There is nothing in the manual on how to recover an airliner using only engines to control it. So why not write it in? NASA wants to
NASA and the US Department of Homeland Security are investigating the feasibility of developing guidelines for ordinary airline pilots to help them to control an aircraft using throttles only. Potential loss of all hydraulic systems in the event of a missile strike is the motive, and the threat from man-portable air defence systems (Manpads) - shoulder-launched missiles - is reckoned to be sufficiently real to make the trial worthwhile.
NASA is using a Boeing 757 to start with, but in due course the team intends to produce individual guidelines for all the commonly used twinjets, taking into account their unique flying characteristics. At Baghdad in November 2003 the crew of a European Air Transport/DHL Airbus A300B4 saw their aircraft's left wingtip set on fire by a missile, and all hydraulic systems drained in seconds. But they lived to tell the tale when they successfully carried out a throttles-only recovery to land. So, however unlikely, the risk is there, and recovery is possible.

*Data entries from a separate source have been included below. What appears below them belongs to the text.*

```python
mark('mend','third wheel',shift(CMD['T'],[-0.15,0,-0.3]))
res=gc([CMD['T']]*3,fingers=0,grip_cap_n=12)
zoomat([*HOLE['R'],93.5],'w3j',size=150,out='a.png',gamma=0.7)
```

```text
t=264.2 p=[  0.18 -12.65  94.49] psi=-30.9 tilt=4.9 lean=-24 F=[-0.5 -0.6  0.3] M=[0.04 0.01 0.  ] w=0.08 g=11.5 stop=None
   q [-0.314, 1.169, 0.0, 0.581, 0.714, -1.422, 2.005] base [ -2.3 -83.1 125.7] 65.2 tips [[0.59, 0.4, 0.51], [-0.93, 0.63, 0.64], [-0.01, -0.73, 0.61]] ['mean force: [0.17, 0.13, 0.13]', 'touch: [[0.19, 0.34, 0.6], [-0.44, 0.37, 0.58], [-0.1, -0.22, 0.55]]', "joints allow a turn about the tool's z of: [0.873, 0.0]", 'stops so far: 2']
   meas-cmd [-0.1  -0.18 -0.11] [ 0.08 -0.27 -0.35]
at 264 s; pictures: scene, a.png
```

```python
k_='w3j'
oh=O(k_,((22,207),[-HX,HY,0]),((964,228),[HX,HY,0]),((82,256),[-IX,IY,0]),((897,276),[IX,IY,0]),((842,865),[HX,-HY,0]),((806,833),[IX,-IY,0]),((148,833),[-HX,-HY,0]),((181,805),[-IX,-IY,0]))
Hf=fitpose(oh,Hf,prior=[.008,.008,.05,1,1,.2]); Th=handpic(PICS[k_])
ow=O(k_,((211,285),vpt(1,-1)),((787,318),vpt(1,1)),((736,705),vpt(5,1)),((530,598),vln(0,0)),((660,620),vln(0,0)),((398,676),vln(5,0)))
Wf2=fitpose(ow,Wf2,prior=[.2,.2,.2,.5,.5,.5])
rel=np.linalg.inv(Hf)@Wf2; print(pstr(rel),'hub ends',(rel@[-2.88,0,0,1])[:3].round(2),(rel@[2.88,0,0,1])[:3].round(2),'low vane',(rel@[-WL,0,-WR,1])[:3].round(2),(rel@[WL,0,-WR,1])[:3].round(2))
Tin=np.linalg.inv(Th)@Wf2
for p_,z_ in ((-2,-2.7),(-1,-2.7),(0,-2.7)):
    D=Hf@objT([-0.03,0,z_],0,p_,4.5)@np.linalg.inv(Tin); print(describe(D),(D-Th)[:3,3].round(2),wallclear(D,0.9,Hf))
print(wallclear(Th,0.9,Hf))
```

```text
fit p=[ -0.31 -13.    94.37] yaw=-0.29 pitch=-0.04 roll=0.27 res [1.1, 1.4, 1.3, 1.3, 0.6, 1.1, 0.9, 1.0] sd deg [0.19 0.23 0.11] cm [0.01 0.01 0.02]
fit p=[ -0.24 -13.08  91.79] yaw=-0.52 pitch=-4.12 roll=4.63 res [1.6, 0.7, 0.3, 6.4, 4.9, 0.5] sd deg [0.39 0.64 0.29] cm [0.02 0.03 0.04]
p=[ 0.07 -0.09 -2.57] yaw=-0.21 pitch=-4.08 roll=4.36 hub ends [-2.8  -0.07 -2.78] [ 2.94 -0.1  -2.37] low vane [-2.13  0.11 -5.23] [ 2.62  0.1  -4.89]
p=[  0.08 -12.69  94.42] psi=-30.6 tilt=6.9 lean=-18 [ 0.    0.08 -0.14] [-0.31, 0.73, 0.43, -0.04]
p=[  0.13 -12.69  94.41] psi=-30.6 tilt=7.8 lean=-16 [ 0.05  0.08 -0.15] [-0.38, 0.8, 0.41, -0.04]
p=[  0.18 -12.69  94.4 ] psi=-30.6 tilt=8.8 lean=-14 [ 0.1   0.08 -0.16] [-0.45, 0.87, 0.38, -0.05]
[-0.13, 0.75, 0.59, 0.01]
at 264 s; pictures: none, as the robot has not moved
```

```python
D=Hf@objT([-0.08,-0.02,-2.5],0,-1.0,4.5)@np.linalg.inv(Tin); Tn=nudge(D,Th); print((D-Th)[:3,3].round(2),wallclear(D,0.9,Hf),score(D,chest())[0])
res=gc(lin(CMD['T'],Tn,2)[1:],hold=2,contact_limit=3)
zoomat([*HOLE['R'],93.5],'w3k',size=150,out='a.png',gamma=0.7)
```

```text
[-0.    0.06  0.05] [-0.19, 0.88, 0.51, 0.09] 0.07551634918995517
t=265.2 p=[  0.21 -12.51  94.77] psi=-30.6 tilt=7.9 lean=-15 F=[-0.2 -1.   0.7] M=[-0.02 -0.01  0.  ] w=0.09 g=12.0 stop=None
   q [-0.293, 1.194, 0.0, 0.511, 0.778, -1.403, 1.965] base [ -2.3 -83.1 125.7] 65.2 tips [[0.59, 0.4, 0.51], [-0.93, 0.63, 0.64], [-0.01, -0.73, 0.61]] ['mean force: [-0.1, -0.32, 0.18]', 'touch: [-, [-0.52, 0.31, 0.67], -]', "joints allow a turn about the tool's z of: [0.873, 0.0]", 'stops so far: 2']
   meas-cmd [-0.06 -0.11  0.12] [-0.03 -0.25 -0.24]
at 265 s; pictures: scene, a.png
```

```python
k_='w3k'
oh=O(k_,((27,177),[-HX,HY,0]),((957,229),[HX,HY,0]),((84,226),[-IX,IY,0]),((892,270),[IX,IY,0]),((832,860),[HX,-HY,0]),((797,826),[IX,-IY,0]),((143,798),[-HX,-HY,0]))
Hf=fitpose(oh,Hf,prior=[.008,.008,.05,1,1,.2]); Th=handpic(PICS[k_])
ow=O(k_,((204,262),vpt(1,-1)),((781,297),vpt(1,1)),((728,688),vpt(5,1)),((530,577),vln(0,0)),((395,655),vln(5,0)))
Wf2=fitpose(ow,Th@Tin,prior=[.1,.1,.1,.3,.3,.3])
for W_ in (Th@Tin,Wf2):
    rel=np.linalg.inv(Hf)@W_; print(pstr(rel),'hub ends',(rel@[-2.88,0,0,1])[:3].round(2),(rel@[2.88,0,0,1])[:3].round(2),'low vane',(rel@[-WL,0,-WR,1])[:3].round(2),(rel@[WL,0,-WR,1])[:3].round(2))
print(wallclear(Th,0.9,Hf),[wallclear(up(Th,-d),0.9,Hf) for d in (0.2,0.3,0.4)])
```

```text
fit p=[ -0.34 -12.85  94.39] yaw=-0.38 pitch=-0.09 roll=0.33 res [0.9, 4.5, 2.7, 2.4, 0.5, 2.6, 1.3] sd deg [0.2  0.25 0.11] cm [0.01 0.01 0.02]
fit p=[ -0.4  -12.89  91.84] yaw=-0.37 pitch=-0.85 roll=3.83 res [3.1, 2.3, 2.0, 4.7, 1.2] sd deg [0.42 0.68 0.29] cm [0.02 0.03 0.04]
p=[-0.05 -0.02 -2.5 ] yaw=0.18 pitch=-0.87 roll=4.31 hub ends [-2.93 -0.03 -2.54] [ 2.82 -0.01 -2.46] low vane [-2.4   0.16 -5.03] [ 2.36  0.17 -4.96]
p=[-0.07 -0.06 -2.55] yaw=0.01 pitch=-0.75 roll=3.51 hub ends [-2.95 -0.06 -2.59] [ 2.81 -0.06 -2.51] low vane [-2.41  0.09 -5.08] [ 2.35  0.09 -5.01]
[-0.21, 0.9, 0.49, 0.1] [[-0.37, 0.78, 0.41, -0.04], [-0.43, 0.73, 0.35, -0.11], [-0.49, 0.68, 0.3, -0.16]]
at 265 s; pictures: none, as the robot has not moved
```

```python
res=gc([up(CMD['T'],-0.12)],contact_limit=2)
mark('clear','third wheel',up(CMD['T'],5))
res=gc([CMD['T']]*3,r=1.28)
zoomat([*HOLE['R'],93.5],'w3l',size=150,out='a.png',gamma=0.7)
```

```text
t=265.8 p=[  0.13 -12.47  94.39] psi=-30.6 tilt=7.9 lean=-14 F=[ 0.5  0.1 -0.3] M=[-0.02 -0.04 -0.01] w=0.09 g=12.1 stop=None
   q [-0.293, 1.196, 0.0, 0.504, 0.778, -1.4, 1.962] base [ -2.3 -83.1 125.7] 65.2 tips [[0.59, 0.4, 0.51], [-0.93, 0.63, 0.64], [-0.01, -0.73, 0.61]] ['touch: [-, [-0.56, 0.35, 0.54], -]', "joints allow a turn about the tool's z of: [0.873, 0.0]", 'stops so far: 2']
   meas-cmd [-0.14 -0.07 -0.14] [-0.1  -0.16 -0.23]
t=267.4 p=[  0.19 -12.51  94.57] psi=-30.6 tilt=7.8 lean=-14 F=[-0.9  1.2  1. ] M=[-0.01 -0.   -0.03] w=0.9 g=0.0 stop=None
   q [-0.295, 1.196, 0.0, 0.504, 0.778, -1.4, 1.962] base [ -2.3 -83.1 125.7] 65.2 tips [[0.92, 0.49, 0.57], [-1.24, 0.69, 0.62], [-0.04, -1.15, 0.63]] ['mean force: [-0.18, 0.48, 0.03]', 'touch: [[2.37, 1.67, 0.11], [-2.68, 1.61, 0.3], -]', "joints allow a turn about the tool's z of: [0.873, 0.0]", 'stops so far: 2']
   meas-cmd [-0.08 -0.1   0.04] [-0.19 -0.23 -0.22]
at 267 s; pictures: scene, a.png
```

It doesn't always take a missile to do the damage. The crew of a United Airlines McDonnell Douglas DC-10 had to deal with a total hydraulic system loss in 1989 when its tail-mounted engine suffered catastrophic failure. The crew managed to guide the aircraft to ground at Sioux City, using just the two underwing engines. Not everyone survived the crash-landing, but the flightcrew and more than half the people on board did.
Eventually, if NASA has its way, pilots of all the in-service types may have a page added to their emergency checklist. But is it worth it?
Talking to Flight International a year after the Baghdad incident, the stricken A300's flight engineer Mario Rofail observed: "Situations like this are unique every time. You cannot train for them. You cannot write a checklist for them." Maybe NASA will prove him wrong. But maybe not. If an aeroplane takes a missile hit that drains its hydraulics, the situation may well be unique because the structural damage the aircraft has suffered will vary each time.
But producing throttles-only control guidelines for pilots may save lives, because the task is delicate and difficult. Every change of power when handling an aircraft using throttles-only control produces non-intuitive secondary and tertiary effects that cannot be countered with trim, stick or rudder, and the desired reaction to power changes is slow to develop. The only speed band available for controlled flight may be within a few knots of the airspeed the aircraft was trimmed to when the hydraulics drained from the horizontal stabiliser actuators. If the aircraft is on fire - as the A300 was - the crew may not have time to experiment with handling at altitude. A set of instant guidelines would be invaluable when there is little time in which to save the aircraft.
And before this point is forgotten, as the Sioux City and Baghdad events recede further into history, the pilots of the A300 and the DC-10 had an advantage: they had a flight engineer to help them. In any future event the pilots may well be on their own.